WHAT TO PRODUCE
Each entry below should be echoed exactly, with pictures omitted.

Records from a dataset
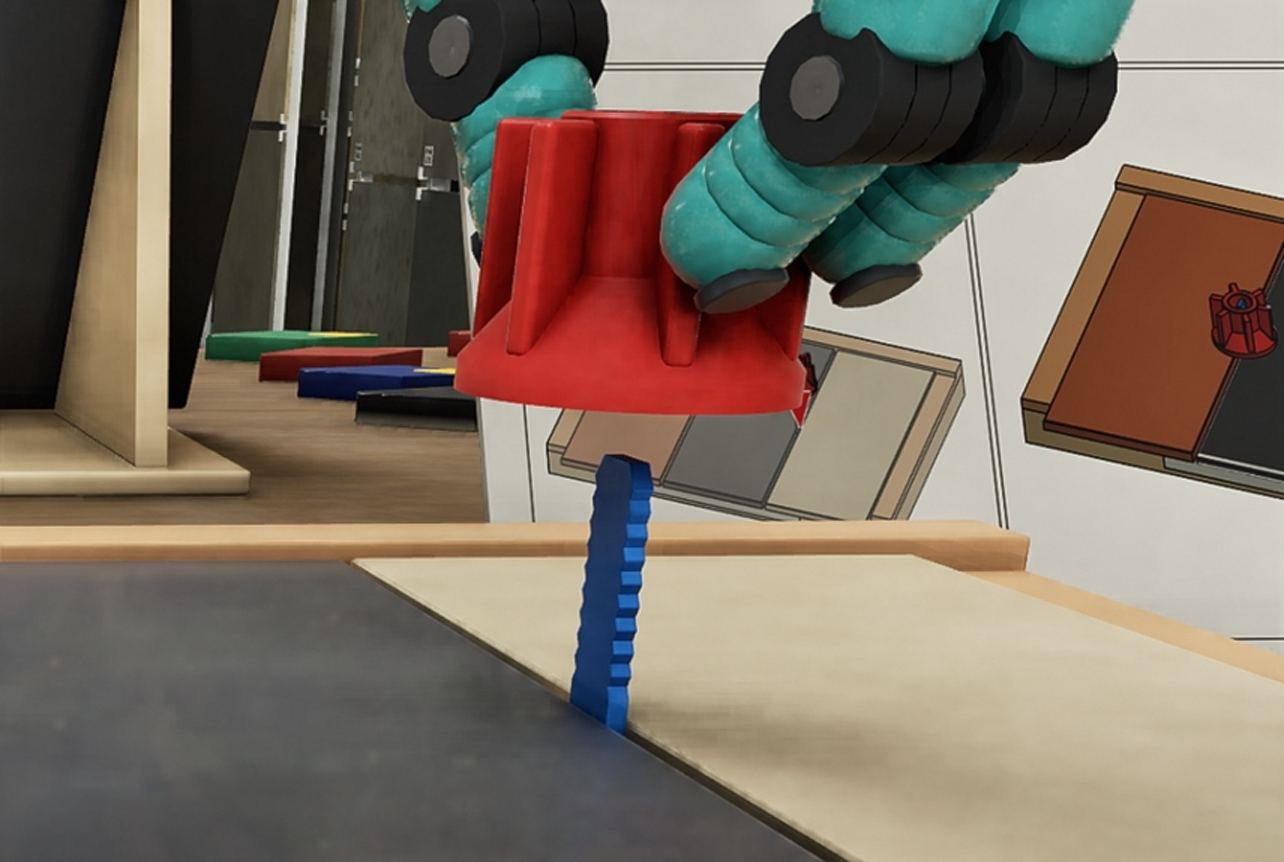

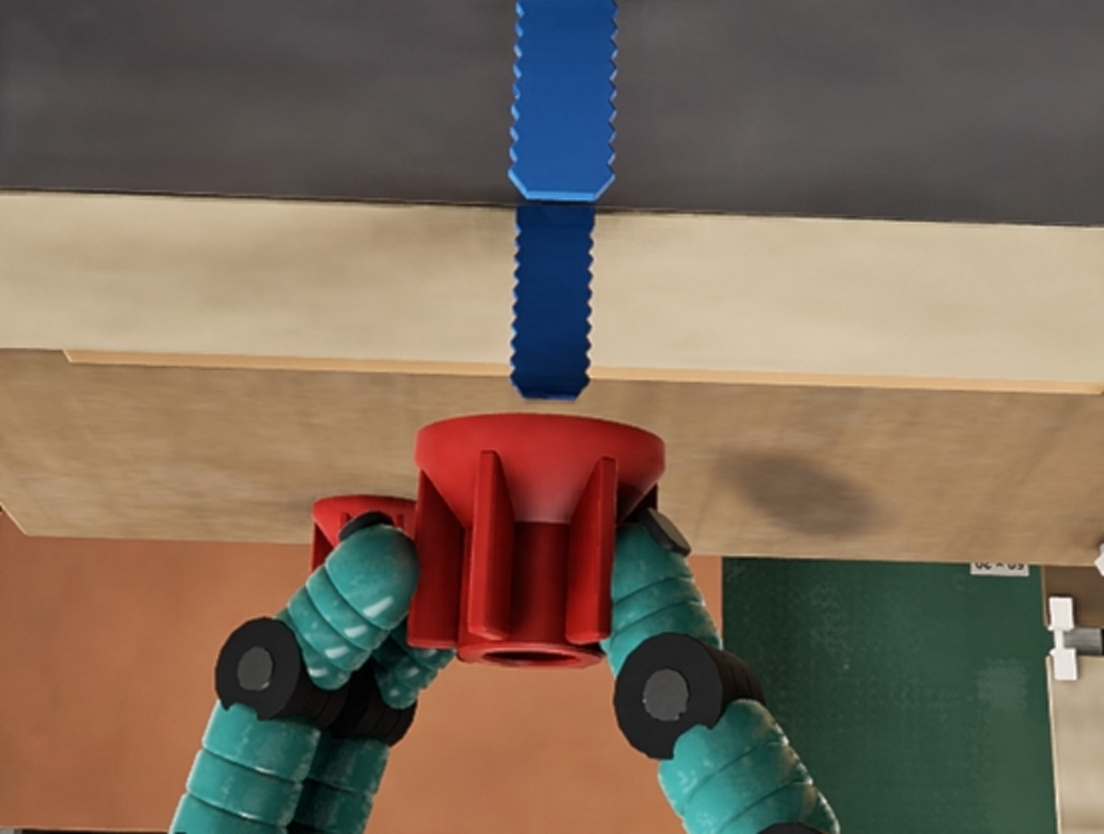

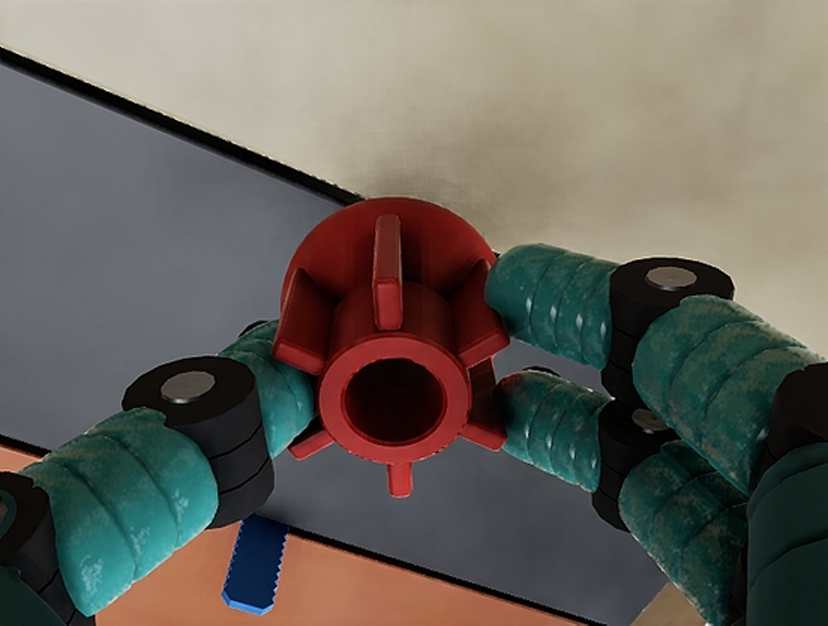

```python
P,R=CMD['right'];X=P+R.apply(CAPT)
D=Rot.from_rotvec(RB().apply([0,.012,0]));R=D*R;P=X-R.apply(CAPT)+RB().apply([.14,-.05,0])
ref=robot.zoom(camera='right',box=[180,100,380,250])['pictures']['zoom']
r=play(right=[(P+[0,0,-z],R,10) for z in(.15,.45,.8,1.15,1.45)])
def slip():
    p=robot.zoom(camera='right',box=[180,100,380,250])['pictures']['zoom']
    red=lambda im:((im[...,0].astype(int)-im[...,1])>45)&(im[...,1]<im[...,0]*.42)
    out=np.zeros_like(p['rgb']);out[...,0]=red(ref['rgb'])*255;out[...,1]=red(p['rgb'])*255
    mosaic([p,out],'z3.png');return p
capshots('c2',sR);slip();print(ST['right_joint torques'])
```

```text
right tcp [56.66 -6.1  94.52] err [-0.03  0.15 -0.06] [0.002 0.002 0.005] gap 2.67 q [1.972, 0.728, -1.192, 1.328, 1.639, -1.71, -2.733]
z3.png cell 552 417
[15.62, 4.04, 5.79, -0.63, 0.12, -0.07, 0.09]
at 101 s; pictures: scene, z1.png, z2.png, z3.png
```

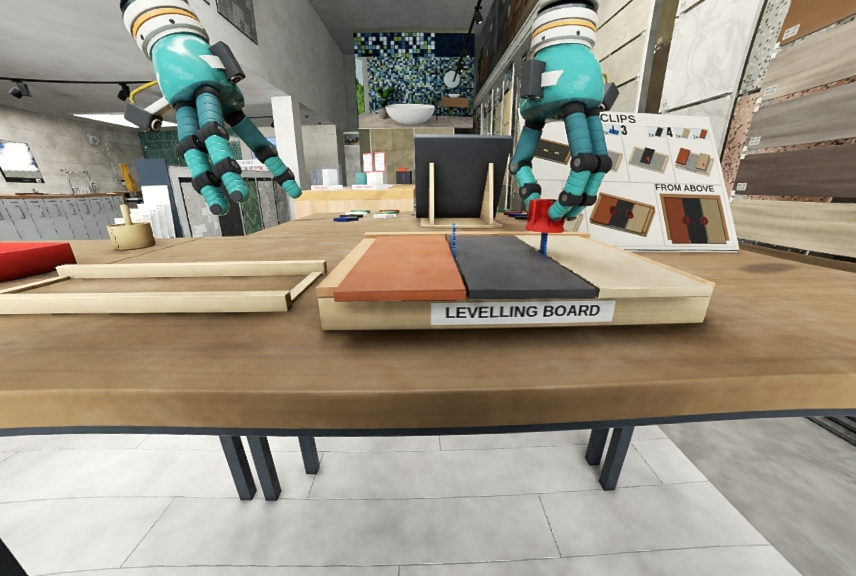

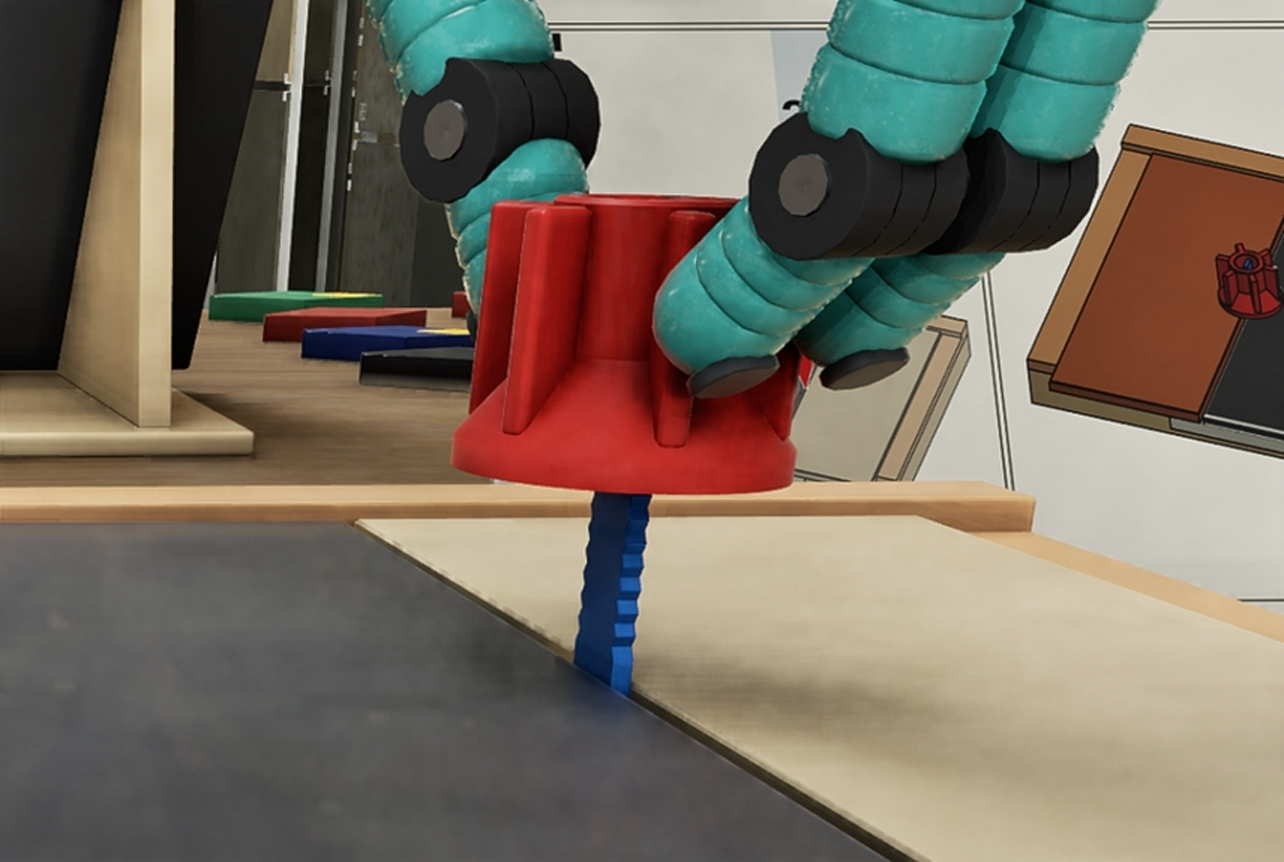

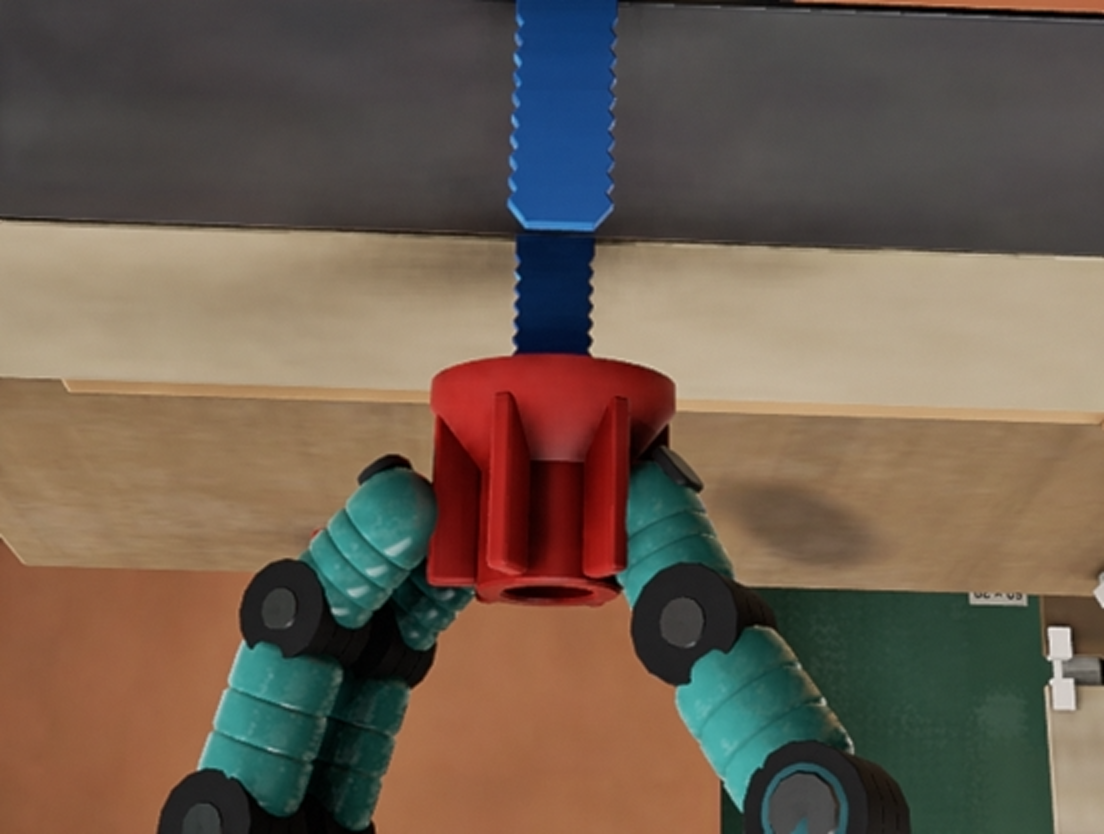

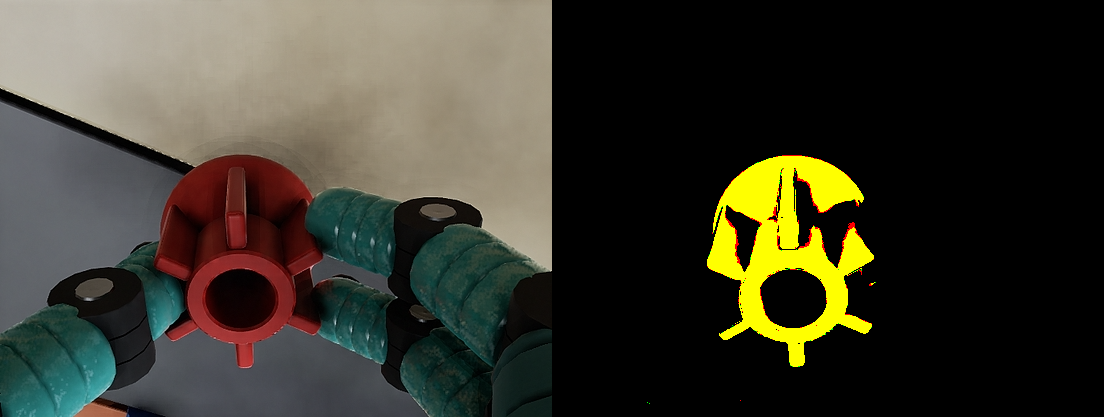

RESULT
```python
P,R=CMD['right'];X=P+R.apply(CAPT)
D=Rot.from_rotvec(RB().apply([0,.012,0]));R=D*R;P=X-R.apply(CAPT)+RB().apply([.14,-.05,0])
ref=robot.zoom(camera='right',box=[180,100,380,250])['pictures']['zoom']
r=play(right=[(P+[0,0,-z],R,10) for z in(.15,.45,.8,1.15,1.45)])
def slip():
    p=robot.zoom(camera='right',box=[180,100,380,250])['pictures']['zoom']
    red=lambda im:((im[...,0].astype(int)-im[...,1])>45)&(im[...,1]<im[...,0]*.42)
    out=np.zeros_like(p['rgb']);out[...,0]=red(ref['rgb'])*255;out[...,1]=red(p['rgb'])*255
    mosaic([p,out],'z3.png');return p
capshots('c2',sR);slip();print(ST['right_joint torques'])
```

```text
right tcp [56.66 -6.1  94.52] err [-0.03  0.15 -0.06] [0.002 0.002 0.005] gap 2.67 q [1.972, 0.728, -1.192, 1.328, 1.639, -1.71, -2.733]
z3.png cell 552 417
[15.62, 4.04, 5.79, -0.63, 0.12, -0.07, 0.09]
at 101 s; pictures: scene, z1.png, z2.png, z3.png
```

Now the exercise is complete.